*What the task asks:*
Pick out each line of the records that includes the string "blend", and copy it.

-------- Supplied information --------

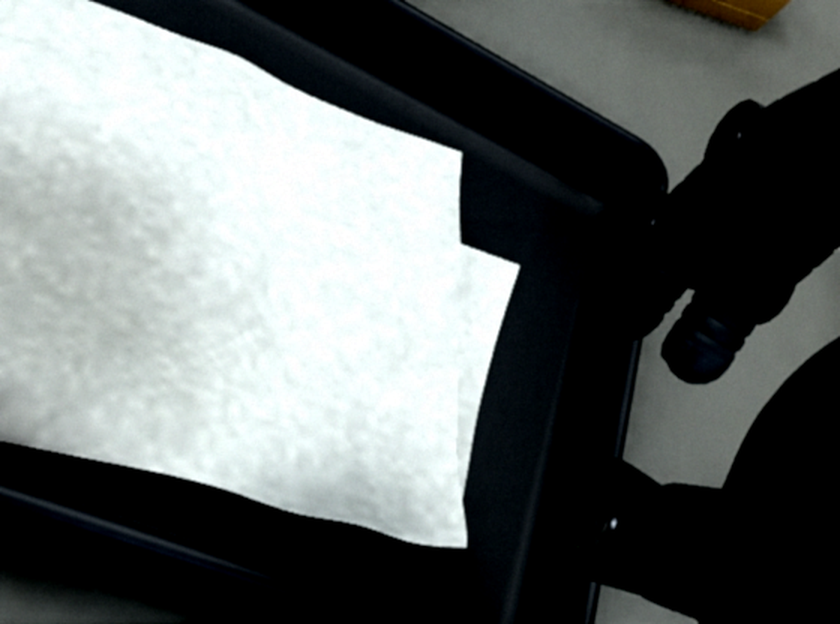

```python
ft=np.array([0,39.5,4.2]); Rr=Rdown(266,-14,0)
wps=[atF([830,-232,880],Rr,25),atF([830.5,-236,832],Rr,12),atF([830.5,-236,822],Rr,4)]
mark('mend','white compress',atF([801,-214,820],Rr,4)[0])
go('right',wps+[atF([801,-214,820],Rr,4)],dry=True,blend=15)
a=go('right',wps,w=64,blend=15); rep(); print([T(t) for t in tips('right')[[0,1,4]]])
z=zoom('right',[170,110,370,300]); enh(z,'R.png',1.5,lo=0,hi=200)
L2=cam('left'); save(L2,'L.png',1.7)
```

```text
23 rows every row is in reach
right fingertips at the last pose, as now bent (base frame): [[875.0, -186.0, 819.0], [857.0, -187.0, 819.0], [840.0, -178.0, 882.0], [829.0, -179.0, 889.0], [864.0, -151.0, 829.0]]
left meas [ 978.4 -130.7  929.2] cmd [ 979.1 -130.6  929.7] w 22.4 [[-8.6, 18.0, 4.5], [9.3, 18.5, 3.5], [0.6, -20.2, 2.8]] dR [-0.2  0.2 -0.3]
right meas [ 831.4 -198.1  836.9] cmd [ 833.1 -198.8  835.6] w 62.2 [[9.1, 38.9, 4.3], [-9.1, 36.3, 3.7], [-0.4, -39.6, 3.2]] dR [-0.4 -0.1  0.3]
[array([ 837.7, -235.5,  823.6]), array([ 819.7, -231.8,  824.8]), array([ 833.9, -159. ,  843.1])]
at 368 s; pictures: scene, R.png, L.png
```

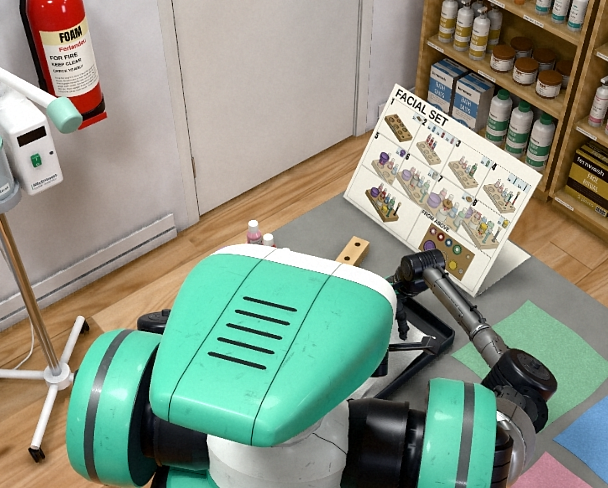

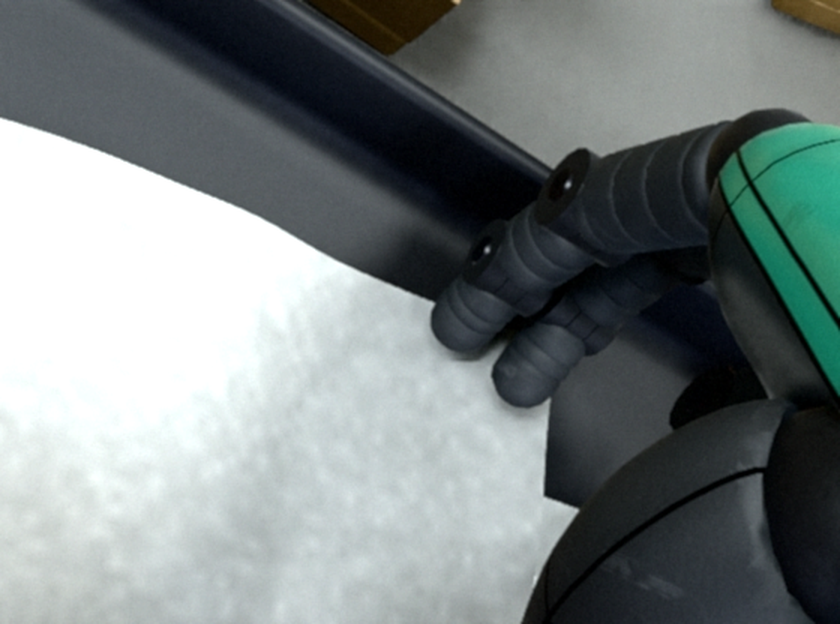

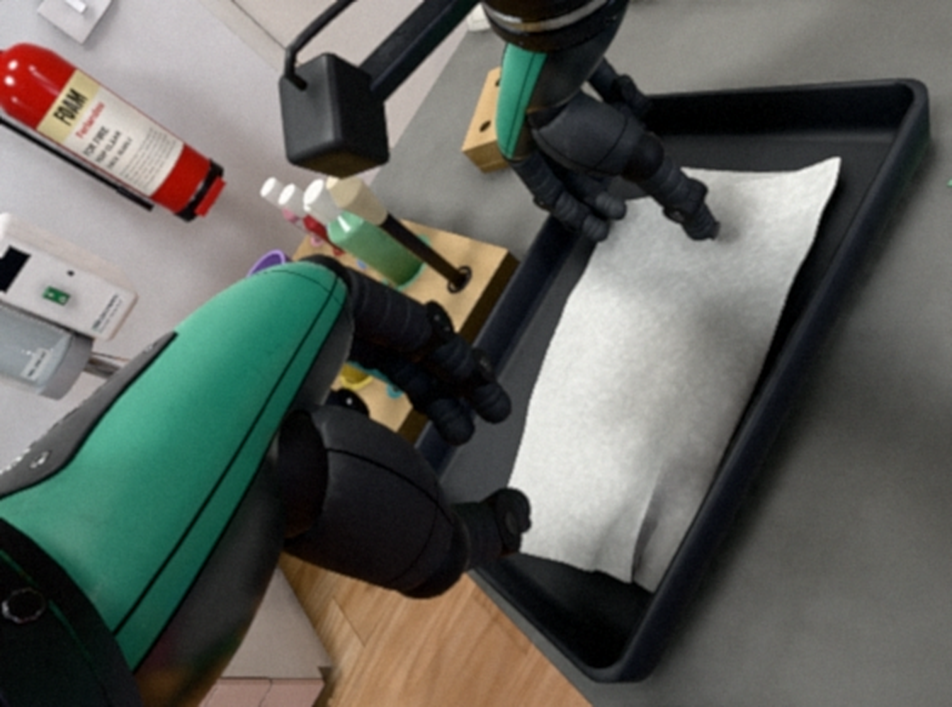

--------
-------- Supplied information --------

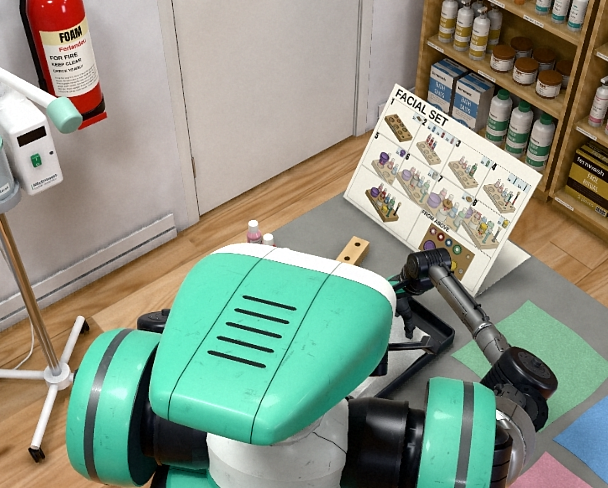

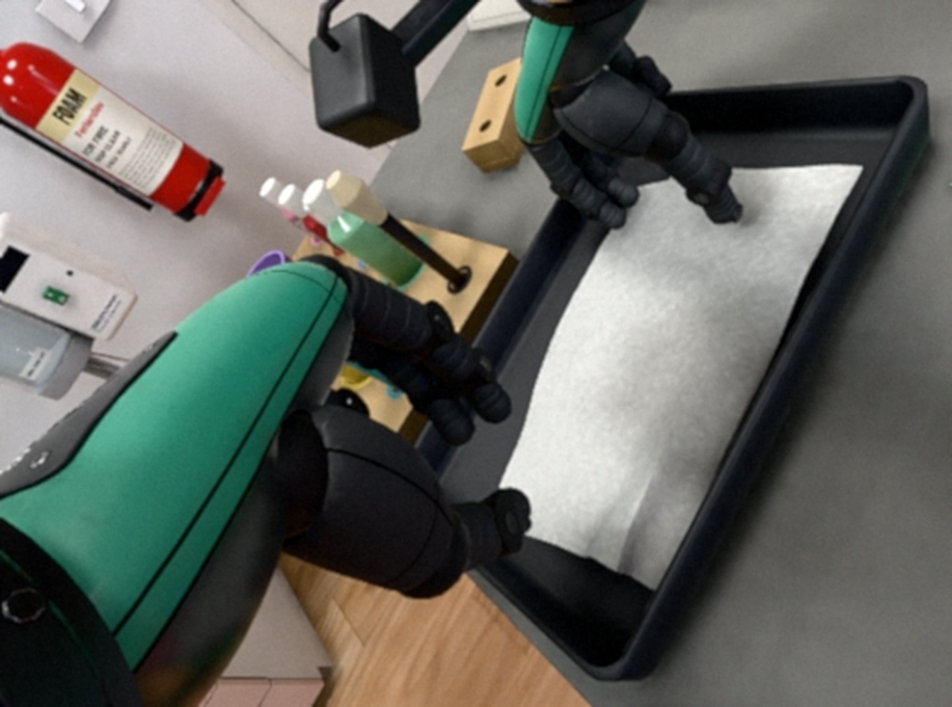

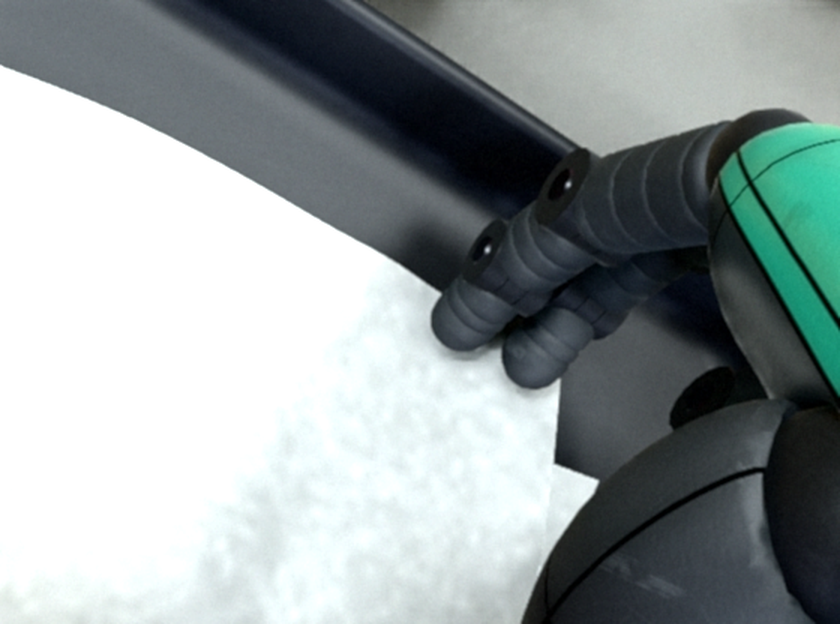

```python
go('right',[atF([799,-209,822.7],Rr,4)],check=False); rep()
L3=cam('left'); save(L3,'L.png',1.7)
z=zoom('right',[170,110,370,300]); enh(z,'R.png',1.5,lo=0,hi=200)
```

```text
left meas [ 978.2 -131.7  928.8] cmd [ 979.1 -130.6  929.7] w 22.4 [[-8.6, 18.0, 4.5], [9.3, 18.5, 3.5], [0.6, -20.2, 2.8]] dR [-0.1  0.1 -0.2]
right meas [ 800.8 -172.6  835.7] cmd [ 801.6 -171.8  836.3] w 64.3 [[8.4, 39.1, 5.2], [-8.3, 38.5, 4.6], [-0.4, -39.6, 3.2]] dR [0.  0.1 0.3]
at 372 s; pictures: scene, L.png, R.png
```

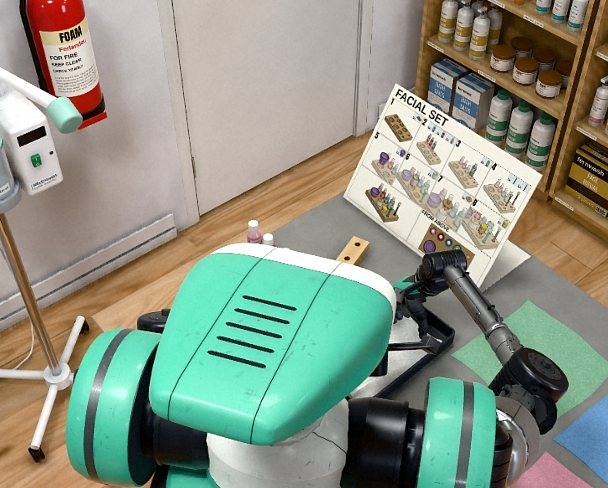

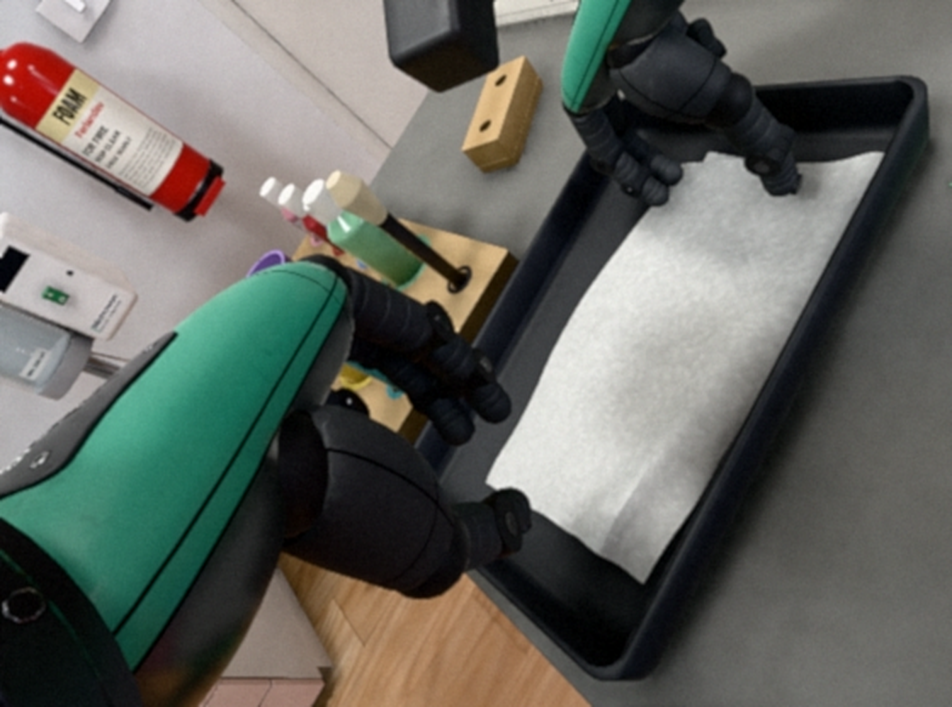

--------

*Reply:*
go('right',wps+[atF([801,-214,820],Rr,4)],dry=True,blend=15)
a=go('right',wps,w=64,blend=15); rep(); print([T(t) for t in tips('right')[[0,1,4]]])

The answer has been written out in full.